A noção de uma identidade puramente islâmica pode ser muito atraente para alguém que sente um vazio e isso é geralmente um dos factores que faz com que as pessoas se voltem para o extremismo islâmico.

Muitas vezes, nota Brian Fishman, também existe o sentimento de culpa por terem uma vida confortável nos EUA enquanto os seus familiares vivem em circunstâncias diferentes, normalmente mais duras, num lugar distante. Se se juntar a isso factores pessoais, eis todos os ingredientes habituais numa receita de radicalização islâmica. "Normalmente, é uma combinação dessas três coisas, mas a quantidade de cada é difícil de estabelecer e difere de indivíduo para indivíduo", nota Brian Fishman.

Alienados da sociedade
Mesmo entre os dois irmãos Tsarnaev o caminho para o extremismo pode ter sido diferente. Os amigos do mais novo mostraram-se incrédulos quanto ao seu eventual envolvimento nos atentados por parecer incompatível com a sua personalidade: Dzhokhar, descrevem, é sociável, calmo, tão americano como qualquer um deles... Uma das teorias que ganhou forma nos últimos dias é a de o Tsarnaev mais novo ter sido influenciado ou mesmo arrastado pelo irmão mais velho.

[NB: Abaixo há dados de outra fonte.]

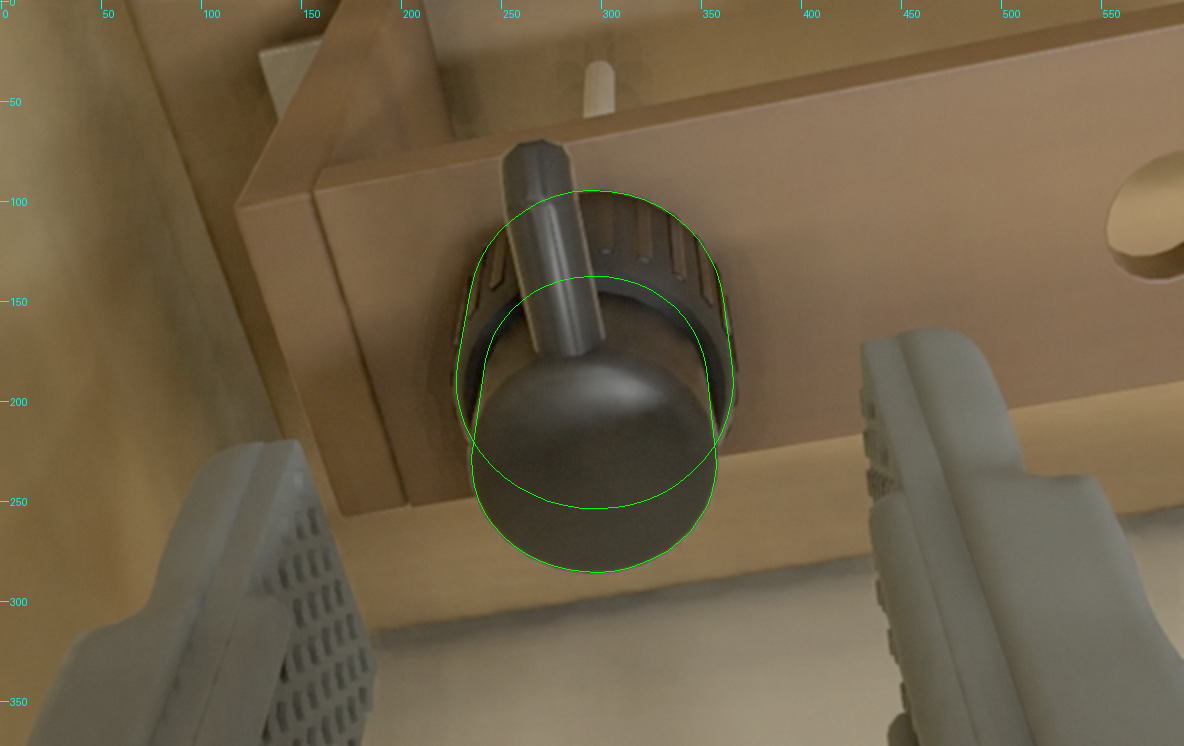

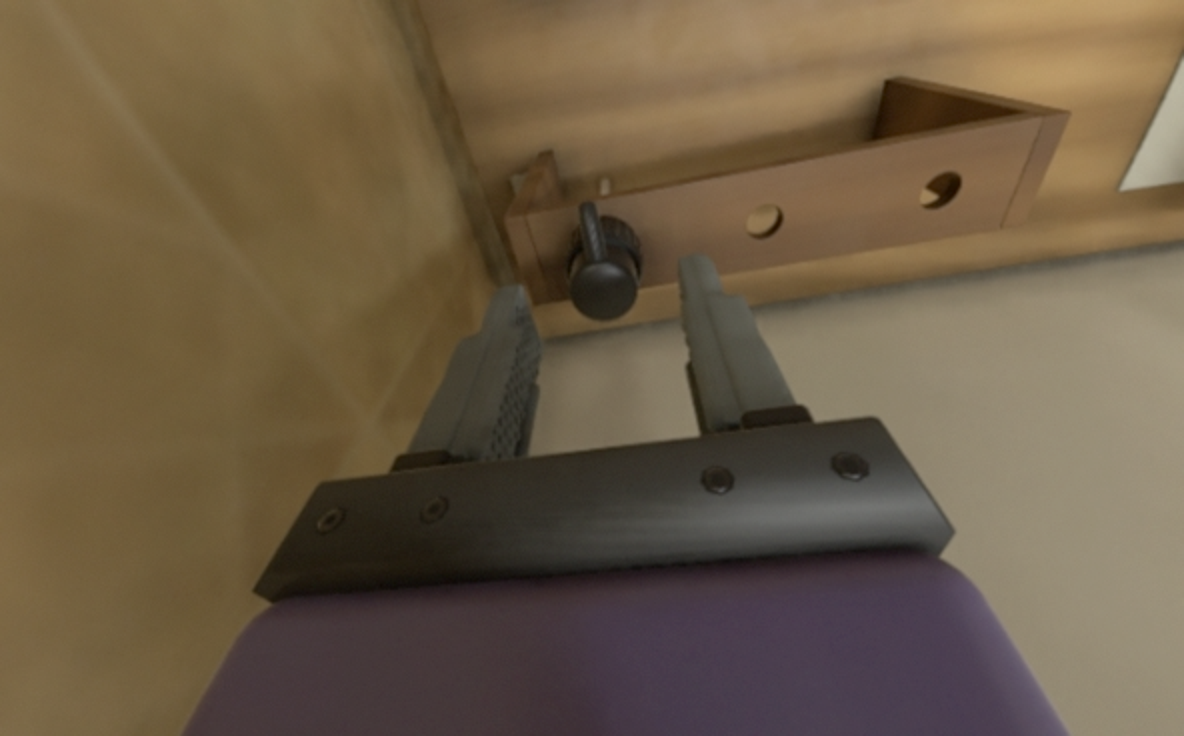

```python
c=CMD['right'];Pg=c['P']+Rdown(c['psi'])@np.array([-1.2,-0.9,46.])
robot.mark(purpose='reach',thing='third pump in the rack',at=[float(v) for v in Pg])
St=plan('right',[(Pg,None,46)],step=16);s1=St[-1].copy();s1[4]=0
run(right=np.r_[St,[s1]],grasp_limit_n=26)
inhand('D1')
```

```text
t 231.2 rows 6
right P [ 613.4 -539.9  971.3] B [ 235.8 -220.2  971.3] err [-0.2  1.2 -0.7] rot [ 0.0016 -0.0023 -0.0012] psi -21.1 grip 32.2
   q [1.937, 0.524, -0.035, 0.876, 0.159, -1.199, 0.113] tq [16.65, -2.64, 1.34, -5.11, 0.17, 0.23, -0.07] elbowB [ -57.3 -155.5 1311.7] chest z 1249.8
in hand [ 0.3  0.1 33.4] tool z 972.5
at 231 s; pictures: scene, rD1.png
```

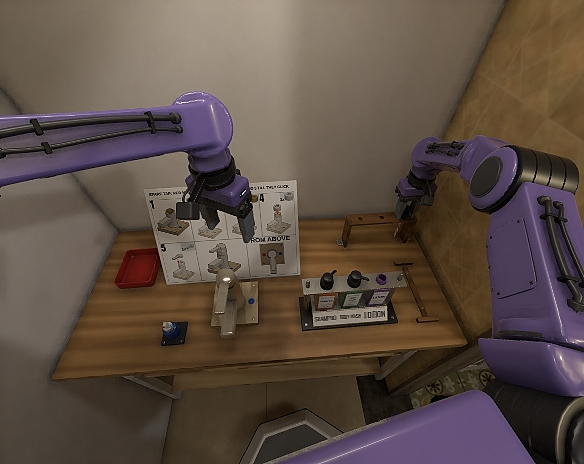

Podem existir dinâmicas diferentes dentro do mesmo grupo de extremistas, diz Brian Fishman. "Alguns são verdadeiros ideólogos; alguns são pessoas com pouca vontade própria que são conduzidas por esse ideólogo; alguns estão interessados mas não sabem o que estão a fazer ou estão aborrecidos e precisam de liderança. Nem toda a gente no grupo terá o mesmo percurso."

Philip Mudd, antigo vice-director do Centro Contra-terrorista da CIA, dizia há dias, na CNN, que os atentados de Boston tanto evocam o terrorismo da Al-Qaeda como o tiroteio no liceu de Columbine em 1999.

"A questão é porque é que, subitamente, jovens alienados cometem actos de inexplicável violência que ninguém podia antecipar no seu carácter?", resume Philip Kasinitiz ao PÚBLICO. "Os rapazes por detrás do tiroteio em Columbine também se sentiam deslocados e alienados da sociedade. É verdade que Tamerlan Tsarnaev parecia sentir-se profundamente alienado pela sociedade americana e terá encontrado uma ideologia para abrigar essa violência. Mas isso não quer dizer que essa ideologia o tenha inspirado", diz o sociólogo.

"Não sabemos. Não parece que ele tenha tido qualquer ligação directa com radicais islamistas para além do facto de os admirar e ter dito algumas coisas no Facebook. Portanto, como é que isso é diferente de alguém que decide matar uma série de pessoas porque a música do Marilyn Manson lhe está a dizer para fazer isso? Como é que isso é diferente de qualquer outro adolescente alienado que comete um acto de violência inexplicável?"